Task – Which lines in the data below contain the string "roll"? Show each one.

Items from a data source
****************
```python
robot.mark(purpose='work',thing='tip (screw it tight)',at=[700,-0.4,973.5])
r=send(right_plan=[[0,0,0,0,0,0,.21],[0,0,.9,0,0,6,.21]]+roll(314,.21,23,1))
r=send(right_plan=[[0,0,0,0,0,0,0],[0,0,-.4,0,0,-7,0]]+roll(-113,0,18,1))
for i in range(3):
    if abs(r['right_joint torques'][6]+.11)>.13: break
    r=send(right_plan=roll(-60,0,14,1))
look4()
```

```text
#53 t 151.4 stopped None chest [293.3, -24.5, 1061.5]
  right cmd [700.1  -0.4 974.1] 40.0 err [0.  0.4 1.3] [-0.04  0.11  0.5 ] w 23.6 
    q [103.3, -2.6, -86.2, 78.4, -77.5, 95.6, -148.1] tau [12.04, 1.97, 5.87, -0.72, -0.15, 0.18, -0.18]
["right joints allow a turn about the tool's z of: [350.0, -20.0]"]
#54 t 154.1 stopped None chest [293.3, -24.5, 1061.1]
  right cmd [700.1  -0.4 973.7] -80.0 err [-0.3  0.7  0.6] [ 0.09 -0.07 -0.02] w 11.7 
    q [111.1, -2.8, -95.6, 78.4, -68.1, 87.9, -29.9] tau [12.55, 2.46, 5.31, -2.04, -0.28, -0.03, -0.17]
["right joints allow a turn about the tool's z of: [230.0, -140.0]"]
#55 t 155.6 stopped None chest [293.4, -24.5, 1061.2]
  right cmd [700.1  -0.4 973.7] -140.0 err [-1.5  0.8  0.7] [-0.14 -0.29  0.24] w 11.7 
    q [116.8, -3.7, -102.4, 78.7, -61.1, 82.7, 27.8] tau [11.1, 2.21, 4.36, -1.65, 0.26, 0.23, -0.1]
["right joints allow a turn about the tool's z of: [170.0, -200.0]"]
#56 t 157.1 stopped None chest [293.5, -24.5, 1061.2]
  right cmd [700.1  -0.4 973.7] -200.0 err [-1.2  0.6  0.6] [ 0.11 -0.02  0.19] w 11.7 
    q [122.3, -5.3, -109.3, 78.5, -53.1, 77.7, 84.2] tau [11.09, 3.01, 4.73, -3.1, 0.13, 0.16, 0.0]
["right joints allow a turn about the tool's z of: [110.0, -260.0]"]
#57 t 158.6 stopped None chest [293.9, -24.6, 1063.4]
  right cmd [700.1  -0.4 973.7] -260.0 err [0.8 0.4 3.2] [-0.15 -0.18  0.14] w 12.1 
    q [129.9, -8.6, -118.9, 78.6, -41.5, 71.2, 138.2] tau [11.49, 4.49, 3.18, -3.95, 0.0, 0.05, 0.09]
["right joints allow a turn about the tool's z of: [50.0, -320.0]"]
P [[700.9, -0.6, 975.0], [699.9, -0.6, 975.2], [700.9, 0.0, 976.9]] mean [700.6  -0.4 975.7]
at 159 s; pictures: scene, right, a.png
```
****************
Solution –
r=send(right_plan=[[0,0,0,0,0,0,.21],[0,0,.9,0,0,6,.21]]+roll(314,.21,23,1))
r=send(right_plan=[[0,0,0,0,0,0,0],[0,0,-.4,0,0,-7,0]]+roll(-113,0,18,1))
    r=send(right_plan=roll(-60,0,14,1))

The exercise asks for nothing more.